Further, the phosphor 21 has a first surface 21a on the transparent
electrode 140 side, which is joined by intermolecular force to a
surface 140b of the transparent electrode 140.
[0126] As shown in FIG. 5A, the n-side electrode 15A of the light
emitting element 10A is connected to a wiring section 31 of the
ceramic substrate 3 by a bonding wire 311. Further, the p-side
electrode 15B of the light emitting element 10A is connected to a
wiring section 32 of the ceramic substrate 3 by a bonding wire
321.
[0127] When the light emitting element 10A configured as described
above is energized, electrons are injected through the wiring
section 31, the n-side electrode 15A, and the n-type GaN layer 12
into the light emitting layer 13, while holes are injected through
the wiring section 32, the p-side electrode 15B, the transparent
electrode 140, and the p-type GaN layer 14 into the light emitting
layer 13, resulting in light emission of the light emitting layer
13.
[0128] The blue light emitted by the light emitting layer 13 is
transmitted through the p-type GaN layer 14 and the transparent
electrode 140, and is emitted from the surface 140b of the
transparent electrode 140. In other words, the surface 140b of the
transparent electrode 140 is the light emitting surface of the
light emitting element 10A. The light emitted from the surface 140b
of the transparent electrode 140 is incident on the first surface
21a of the phosphor 21.
[0129] Some of the light passed through the first surface 21a into
the phosphor 21 acts as exciting light to excite an electron in the
phosphor 21. The phosphor 21 absorbs some of the blue light from
the light emitting element 10A, and wavelength converts into yellow
light.
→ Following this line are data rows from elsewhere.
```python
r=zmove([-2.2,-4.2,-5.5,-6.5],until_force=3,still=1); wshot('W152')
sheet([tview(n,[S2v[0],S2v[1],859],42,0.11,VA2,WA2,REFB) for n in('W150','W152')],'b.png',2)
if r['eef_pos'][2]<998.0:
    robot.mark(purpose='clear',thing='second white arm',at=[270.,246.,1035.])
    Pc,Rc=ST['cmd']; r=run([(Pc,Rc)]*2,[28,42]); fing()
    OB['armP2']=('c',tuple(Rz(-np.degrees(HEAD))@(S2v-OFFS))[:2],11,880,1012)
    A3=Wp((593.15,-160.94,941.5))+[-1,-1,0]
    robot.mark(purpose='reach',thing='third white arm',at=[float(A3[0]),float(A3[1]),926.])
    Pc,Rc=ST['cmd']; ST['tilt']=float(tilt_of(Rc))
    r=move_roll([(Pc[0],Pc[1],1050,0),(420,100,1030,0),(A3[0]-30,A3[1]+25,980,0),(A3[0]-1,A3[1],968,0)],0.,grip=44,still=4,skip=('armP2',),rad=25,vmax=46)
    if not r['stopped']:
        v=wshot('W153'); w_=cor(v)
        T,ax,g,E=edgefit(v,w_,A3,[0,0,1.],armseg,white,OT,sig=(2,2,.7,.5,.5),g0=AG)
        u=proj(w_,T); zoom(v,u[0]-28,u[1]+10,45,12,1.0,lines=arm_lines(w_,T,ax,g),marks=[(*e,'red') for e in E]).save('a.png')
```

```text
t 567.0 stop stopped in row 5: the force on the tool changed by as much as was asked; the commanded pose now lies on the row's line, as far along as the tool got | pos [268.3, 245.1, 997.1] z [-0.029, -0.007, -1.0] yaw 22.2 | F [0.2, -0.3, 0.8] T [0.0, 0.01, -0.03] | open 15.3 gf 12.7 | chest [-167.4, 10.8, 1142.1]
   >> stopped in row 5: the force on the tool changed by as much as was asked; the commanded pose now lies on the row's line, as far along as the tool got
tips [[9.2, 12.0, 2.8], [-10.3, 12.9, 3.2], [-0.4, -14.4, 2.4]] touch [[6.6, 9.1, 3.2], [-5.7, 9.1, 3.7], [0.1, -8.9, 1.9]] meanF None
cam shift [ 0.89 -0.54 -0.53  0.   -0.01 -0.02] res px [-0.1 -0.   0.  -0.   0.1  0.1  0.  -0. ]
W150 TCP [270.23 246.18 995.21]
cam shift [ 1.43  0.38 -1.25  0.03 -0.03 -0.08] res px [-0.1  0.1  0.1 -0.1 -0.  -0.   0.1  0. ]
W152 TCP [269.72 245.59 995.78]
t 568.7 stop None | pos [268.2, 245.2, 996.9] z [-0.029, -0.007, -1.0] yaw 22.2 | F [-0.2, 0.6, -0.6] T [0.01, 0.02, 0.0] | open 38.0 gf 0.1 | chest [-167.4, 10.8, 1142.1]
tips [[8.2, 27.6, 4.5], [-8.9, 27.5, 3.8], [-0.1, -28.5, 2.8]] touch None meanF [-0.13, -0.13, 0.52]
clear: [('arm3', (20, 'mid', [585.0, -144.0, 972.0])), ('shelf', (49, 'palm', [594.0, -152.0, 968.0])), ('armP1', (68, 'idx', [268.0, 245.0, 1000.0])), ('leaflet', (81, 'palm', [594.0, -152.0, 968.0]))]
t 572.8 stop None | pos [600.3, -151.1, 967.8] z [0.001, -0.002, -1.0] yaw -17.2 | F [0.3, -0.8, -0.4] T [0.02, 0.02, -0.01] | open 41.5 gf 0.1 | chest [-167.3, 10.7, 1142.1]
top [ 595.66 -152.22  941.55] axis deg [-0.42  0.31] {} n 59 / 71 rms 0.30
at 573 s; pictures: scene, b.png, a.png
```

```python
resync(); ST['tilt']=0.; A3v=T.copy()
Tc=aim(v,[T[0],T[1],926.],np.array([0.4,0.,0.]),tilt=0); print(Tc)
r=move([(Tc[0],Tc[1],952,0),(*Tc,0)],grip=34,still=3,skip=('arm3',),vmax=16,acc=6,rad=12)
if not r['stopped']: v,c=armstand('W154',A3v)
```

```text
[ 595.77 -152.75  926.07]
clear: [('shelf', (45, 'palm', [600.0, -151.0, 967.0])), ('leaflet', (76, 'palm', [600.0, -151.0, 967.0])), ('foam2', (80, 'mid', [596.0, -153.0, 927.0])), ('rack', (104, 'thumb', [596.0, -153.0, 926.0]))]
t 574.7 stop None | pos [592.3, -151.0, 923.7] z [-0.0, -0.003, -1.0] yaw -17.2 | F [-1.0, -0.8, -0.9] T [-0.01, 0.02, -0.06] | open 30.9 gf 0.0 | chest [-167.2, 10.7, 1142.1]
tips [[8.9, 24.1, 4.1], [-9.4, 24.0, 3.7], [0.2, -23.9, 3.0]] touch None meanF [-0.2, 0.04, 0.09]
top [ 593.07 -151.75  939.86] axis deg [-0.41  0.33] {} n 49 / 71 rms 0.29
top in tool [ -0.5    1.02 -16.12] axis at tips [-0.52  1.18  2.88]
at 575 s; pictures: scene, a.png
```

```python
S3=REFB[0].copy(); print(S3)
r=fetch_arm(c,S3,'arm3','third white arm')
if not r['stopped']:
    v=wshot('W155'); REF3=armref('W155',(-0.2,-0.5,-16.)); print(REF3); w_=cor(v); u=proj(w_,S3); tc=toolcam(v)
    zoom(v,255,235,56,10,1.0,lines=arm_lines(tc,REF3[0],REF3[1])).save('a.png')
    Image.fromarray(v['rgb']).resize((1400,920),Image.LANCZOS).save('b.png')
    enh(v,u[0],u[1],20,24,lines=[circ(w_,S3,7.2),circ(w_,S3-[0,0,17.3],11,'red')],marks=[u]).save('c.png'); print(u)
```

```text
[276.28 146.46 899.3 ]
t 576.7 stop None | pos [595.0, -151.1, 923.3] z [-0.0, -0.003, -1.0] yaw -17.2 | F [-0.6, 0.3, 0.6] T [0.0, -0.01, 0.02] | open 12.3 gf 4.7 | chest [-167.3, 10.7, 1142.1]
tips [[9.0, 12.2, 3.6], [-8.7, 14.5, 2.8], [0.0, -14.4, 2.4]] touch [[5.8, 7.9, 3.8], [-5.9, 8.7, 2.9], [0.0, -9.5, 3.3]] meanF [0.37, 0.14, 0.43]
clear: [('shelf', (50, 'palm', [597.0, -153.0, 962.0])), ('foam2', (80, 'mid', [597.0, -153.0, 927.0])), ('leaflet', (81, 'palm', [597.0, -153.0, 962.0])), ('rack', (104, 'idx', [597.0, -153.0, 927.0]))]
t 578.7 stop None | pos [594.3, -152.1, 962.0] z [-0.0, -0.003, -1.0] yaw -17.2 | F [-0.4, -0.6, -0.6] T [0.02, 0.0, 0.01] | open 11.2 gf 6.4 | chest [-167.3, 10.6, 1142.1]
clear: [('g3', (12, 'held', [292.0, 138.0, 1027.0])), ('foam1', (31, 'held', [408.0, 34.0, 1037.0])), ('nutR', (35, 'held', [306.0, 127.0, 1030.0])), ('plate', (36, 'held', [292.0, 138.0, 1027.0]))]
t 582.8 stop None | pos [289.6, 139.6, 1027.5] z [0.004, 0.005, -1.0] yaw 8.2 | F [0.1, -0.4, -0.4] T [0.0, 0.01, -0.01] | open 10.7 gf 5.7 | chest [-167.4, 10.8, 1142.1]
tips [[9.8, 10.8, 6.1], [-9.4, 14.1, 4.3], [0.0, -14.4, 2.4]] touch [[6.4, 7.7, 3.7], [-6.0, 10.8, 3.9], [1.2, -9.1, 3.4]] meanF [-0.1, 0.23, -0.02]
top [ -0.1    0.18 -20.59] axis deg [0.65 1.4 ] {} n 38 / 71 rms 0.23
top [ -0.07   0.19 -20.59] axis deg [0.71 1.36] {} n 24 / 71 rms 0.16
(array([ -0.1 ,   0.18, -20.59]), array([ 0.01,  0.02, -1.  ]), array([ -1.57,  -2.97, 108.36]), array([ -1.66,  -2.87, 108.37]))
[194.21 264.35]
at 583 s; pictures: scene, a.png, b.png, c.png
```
More specifically, the phosphor 21 absorbs the bluish light
from the light emitting element 10A, and emits yellowish light
having an emission peak at a wavelength of 514 to 546 nm for
example.
[0130] In this manner, some of the blue light passed into the
phosphor 21 is absorbed into the phosphor 21, wavelength converted,
and emitted from the second surface 21b of the phosphor 21 as
yellow light, while the remaining of the blue light passed into the
phosphor 21 is emitted from the second surface 21b of the phosphor
21 without being absorbed into the phosphor 21. Since the blue
color and the yellow color are complementary to each other, the
light emitting device 1A emits white light with the blue light and
the yellow light mixed together therein.
Fourth Embodiment
[0131] Next, a fourth embodiment of the present invention will be
described with reference to FIG. 6. FIG. 6 is a vertical cross
sectional view showing a light emitting device 1B in the fourth
embodiment.
[0132] The light emitting device 1B of the present embodiment is
configured in the same manner as the light emitting device 1 in the
second embodiment in that light emitted by its light emitting
element is passed into its single crystal phosphor and wavelength
converted, but differs from the second embodiment in the
arrangement location of its phosphor. Hereinafter, constituent
elements of the light emitting device 1B having the same functions
and configurations as those of the second or the third embodiment
will be given common reference characters, and descriptions thereof
will be omitted.
[0133] As shown in FIG. 6, the light emitting apparatus 1B includes
a light emitting element 10 configured in the same manner as in the
second embodiment on a ceramic substrate 3. The light emitting
element 10 is designed to emit blue light from a second principal
plane 11b of an element substrate 11 (FIG. 4B) located on an
opening 4A side of a body 4 toward the opening 4A side of the body
4.
[0134] A phosphor 22 is joined to the body 4 such that it covers
the opening 4A of the body 4, The phosphor 22 is formed in a flat
plate shape, and is joined by an adhesive or the like to an upper
surface 4b of the body 4. The phosphor 22, as with the phosphor 2
in the second embodiment, is made of the single crystal phosphor in
the first embodiment. Further, the phosphor 22 is larger than the
light emitting element 10.
[0135] When the light emitting device 1B configured as described
above is energized, the light emitting element 10 emits blue light
from the second principal plane 11b toward the phosphor 22. The
phosphor 22 absorbs the blue light emitted by the light emitting
element 10 from a first surface 22a facing the emitting surface of
the light emitting element 10, and radiates yellow fluorescence
from a second surface 22b to the outside.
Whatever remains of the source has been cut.